Economy

the US economy is too strong to cut rates


President Joe Biden was hoping for a lift from the Federal Reserve this year. On Wednesday, the Fed dealt those hopes a blow.

Jay Powell, the central bank’s chair, confirmed what many have suspected for some time: interest rate cuts in the world’s biggest economy are not imminent. The economy remains too hot to start loosening monetary policy and the Fed’s mission to beat inflation back to its 2 per cent target is not complete.

The high borrowing costs American voters complain about are likely to linger at least until November’s presidential election.

It marks a dilemma for Biden and Powell. The US economy is strong: humming along at a pace above those of other advanced economies, and close to full employment. But that strength is a big reason why the Fed is likely to leave rates higher than voters, or the president, would like.

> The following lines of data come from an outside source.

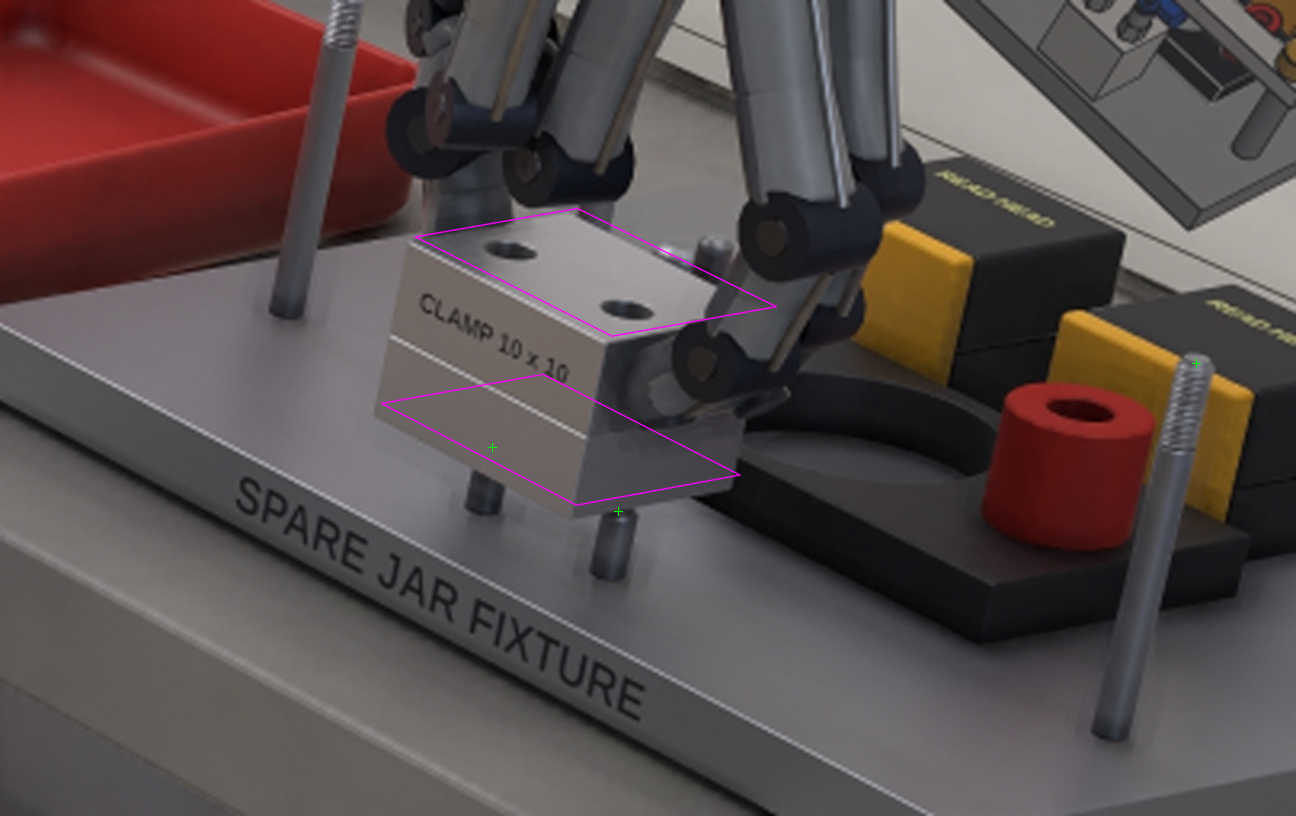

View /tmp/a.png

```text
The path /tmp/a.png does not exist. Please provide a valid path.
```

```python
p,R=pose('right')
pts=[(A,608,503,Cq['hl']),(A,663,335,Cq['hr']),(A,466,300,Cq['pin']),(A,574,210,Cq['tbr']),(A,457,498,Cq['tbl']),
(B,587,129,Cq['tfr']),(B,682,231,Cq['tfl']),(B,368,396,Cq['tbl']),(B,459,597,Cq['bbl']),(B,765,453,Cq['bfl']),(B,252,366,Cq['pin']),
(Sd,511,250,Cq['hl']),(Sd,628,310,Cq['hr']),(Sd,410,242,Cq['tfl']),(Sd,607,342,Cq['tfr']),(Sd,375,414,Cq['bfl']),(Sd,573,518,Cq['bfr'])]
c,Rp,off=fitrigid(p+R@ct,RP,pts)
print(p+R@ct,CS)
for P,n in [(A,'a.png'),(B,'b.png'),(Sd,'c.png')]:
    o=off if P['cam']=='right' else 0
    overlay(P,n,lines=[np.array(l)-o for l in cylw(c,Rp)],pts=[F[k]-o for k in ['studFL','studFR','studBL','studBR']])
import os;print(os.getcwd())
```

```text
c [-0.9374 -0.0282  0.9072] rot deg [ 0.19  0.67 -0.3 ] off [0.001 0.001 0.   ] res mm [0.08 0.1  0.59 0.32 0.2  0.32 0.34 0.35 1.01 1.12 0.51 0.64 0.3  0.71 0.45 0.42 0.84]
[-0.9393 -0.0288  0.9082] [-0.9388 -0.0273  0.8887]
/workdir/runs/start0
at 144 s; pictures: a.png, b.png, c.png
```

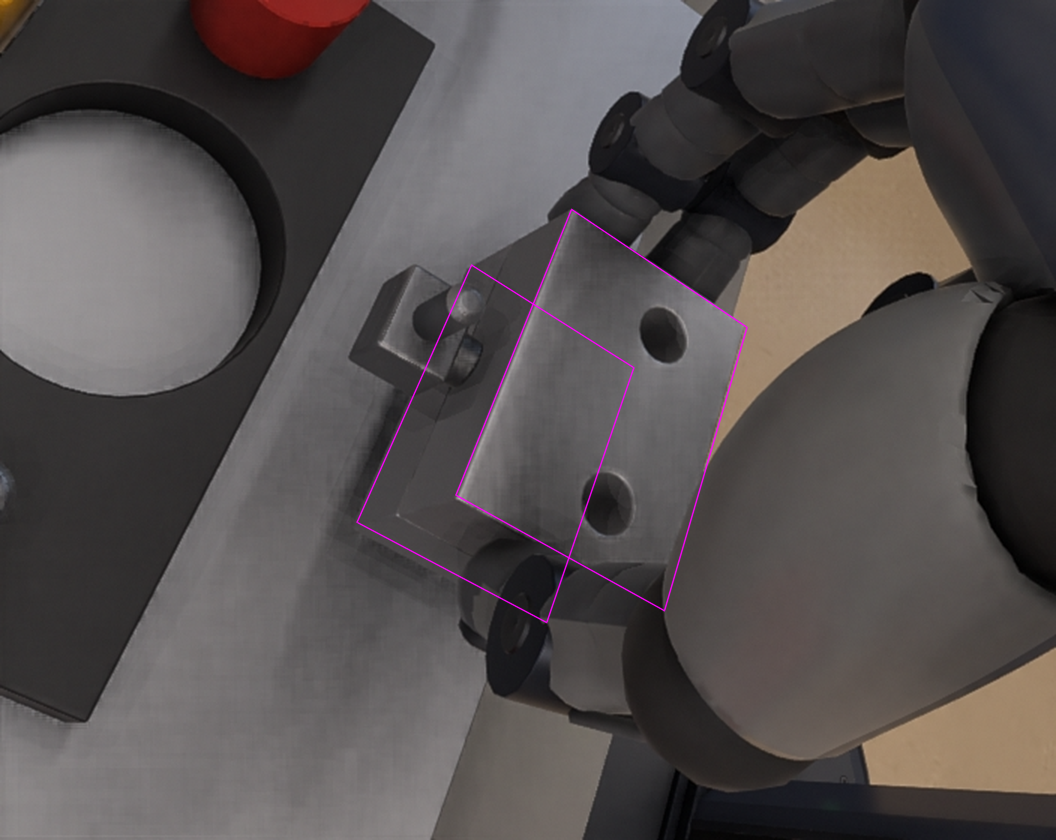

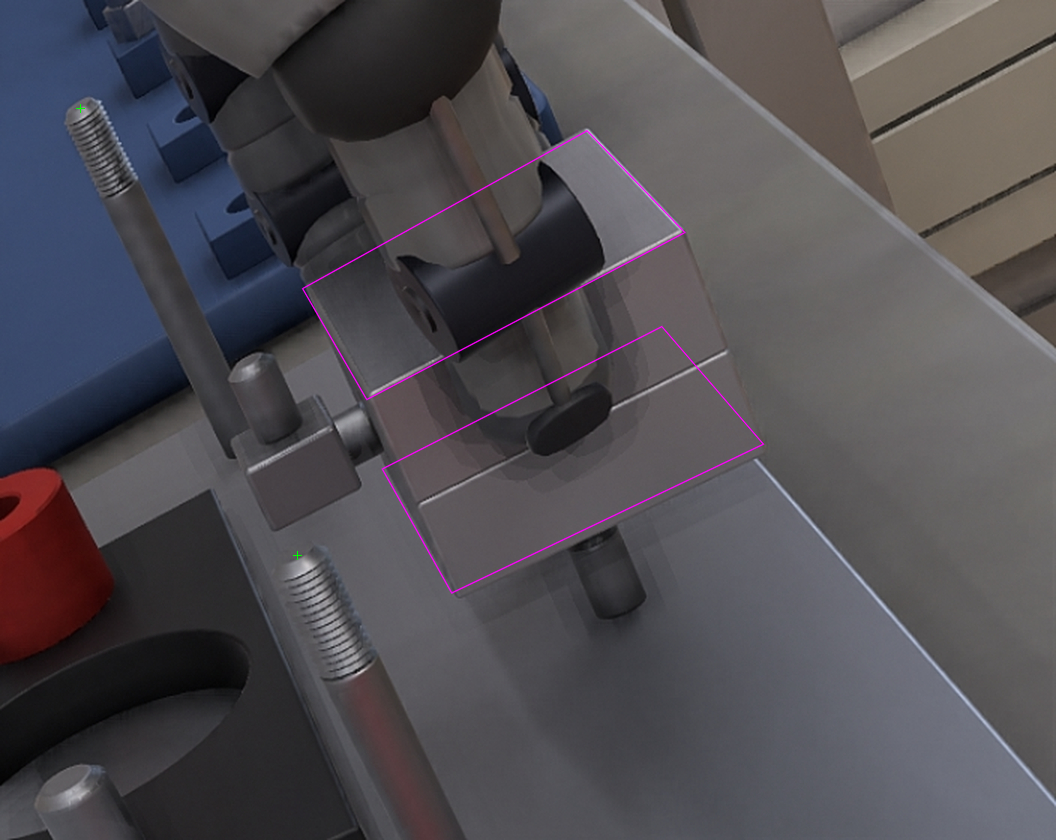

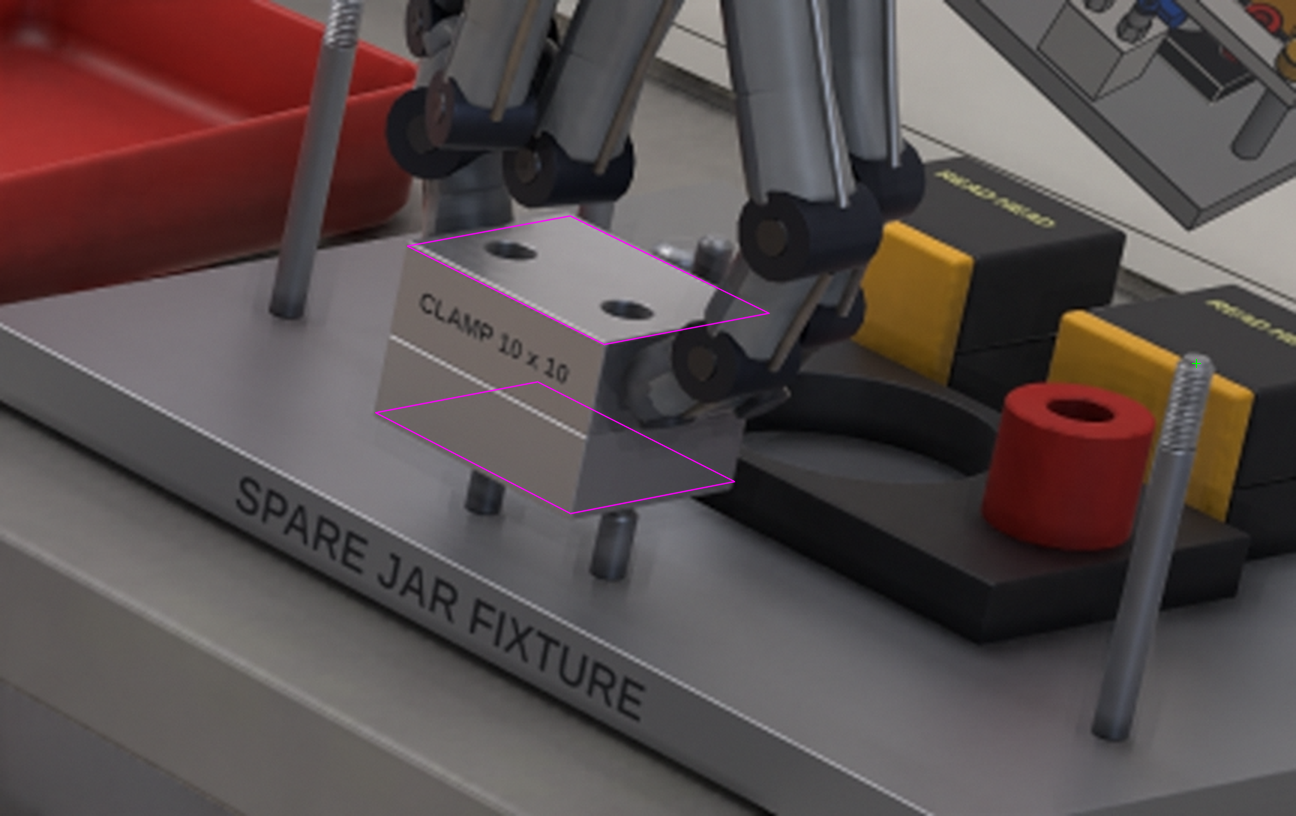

The Federal Open Market Committee admitted as much on Wednesday in Washington, noting it had made little headway in recent months towards hitting the central bank’s inflation goal. The language in its statement all but ruled out a cut in June, when the Fed meets next.

High rates would “need more time to do their job”, Powell said, and it would “take longer” for rate-setters to be confident enough to begin cutting them — words that immediately cast doubt on cuts in July too.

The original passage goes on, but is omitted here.